The Forum for Excellence in Higher Education brings together a select group of fourteen outstanding colleges and universities – some of the best in the nation. Each is committed to ongoing efforts to strengthen their undergraduates’ experience, and American higher education more broadly, in new ways. Participants meet repeatedly at a series of two-day intensive sessions called “Executive Sessions.” The goal is for each campus to explore how to help their students to maximize the quality and value of their precious time at college. To accomplish this goal, each college currently is developing two focused, new initiatives for students. A special feature of this Forum is that working collegially, each college rigorously assesses and evaluates the impact of their initiatives. The ultimate goal is to build innovations with measurably successful outcomes into the fabric campus life. In the end, the main point is the obvious one: that each campus’s students will benefit.
The Forum as a Vehicle to Facilitate Colleges as “Learning Organizations.”
The words “learning organization” increasingly are used to describe this process of innovation and evaluation. One way to think about this Forum is as a vehicle to help a group of campuses that are already extraordinarily outstanding, including the host campus, to become even more effective “learning organizations.” A critical feature for our Forum is its emphasis on an evidenced-based search for ways to implement continuing improvements in learning and engagement for students. At the Executive Sessions, Forum members interact vigorously across campuses. They exchange ideas and share plans for new initiatives. They hear about empirical findings from senior leaders at other campuses. They learn from one another. The campuses participate because they share a thirst for systemic and evidence-based ways to innovate, to enhance students’ learning and growth, and to build on their existing strengths.

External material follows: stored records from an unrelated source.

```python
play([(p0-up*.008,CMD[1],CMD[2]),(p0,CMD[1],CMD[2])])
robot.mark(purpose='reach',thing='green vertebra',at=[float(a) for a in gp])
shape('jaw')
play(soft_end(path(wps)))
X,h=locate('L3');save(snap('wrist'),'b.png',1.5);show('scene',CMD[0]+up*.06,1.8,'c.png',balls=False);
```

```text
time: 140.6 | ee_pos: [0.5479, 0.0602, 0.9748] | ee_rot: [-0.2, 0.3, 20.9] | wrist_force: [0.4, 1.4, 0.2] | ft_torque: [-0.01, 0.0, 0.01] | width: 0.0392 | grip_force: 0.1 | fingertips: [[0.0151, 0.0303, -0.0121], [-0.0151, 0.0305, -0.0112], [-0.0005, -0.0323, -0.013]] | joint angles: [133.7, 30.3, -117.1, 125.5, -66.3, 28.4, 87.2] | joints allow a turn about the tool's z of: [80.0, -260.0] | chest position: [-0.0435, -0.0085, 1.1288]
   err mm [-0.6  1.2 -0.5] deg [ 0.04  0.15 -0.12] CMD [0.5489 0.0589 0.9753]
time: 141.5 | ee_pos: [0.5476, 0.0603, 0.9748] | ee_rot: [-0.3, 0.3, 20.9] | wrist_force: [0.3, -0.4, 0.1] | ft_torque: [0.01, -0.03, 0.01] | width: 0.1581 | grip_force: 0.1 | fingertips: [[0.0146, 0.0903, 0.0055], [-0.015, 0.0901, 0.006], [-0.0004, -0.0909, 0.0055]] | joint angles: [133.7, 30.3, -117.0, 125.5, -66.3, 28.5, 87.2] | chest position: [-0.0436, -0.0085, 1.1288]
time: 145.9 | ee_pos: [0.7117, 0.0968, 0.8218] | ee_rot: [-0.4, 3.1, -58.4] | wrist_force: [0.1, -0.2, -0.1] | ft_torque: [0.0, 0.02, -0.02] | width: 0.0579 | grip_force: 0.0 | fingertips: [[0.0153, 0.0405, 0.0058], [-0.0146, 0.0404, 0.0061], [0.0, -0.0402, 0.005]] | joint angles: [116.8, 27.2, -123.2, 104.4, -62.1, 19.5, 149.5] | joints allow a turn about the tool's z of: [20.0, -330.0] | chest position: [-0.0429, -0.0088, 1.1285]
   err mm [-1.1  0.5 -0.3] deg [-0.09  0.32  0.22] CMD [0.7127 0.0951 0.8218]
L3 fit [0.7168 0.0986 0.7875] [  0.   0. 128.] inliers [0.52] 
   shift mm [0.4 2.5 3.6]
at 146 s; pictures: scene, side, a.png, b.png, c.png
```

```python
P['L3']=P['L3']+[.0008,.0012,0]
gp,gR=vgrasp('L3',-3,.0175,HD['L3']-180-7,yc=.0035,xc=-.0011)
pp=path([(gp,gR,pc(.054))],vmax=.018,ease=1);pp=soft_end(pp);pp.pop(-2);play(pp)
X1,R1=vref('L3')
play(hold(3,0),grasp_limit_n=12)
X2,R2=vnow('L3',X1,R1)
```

What are Key Topics and Who is Sponsoring this Forum
Forum members are initiating and sharing new ideas that explore an enormous variety of questions about students’ experiences on campuses. What are especially effective ways to teach certain topics? What are constructive ways to capitalize on “outside of class” experiences, whether in the arts or athletics or public service? Are there new ways to strengthen student advising? Several campuses are actively exploring the impact of changes in core curriculum. Others are exploring ways of building a new world of “globalization” into their students’ academic and personal lives. Still others are experimenting with new ways of using technology. Altogether the participants have initiated and are rigorously evaluating 28 varied projects. The Forum meets at Harvard University where all the participating campuses share their ideas. This five year Forum is sponsored by a grant from The Spencer Foundation. In addition to sponsoring the Executive Sessions, The Spencer Foundation has awarded grants to each campus to implement two innovations, to rigorously evaluate their impact on students, and to share what they are learning with the other participating campuses. The Executive Sessions will meet at Harvard University, one of the participating campuses. They will be led both by Professor Richard Light at Harvard, and by Dr. Michael McPherson, President of The Spencer Foundation and former president of Macalester College. Selected speakers and guests will join our Executive Sessions over our several years of meetings.
Who are the participants
The Forum has invited three senior participants from each of fourteen campuses:
Amherst
Bowdoin
Davidson
Duke
Georgetown
Haverford
Harvard
M.I.T.
Macalester
Middlebury
Olin College
Univerisity of California - Merced
Wellesley
Williams
The emphasis of all the Forum’s work is on strengthening undergraduate education. Yet the obvious diversity among “types of institutions” is intentional. Notice that participants include four major research universities, eight distinguished liberal arts colleges, and uniquely, two relative “start-ups.” By including different kinds and sizes of institutions among the participants, and choosing fourteen that have already demonstrated a commitment to excellence for undergraduates at the highest level, we believe the robustness of findings from this group will be enhanced.
Who benefits from this program
There are at least two beneficiaries. First are the fourteen participating institutions. Each has an opportunity to engage with other campuses in an ongoing search for constantly better ways to enhance learning, and the overall campus experiences of their students. Rigor of evaluations will be a hallmark of The Forum. A second beneficiary, now that the Forum is underway and progressing vigorously, will be many other colleges and universities who will learn about more than two dozen findings from our participants’ initiatives. These other campuses, even though they are not regular Forum participants, should find many appealing ideas from the results of the Forum. Indeed, many campuses may be stimulated to try entirely different ideas from those initiated and evaluated in our Forum. We view this as a wonderfully positive and refreshing outcome for all of American higher education.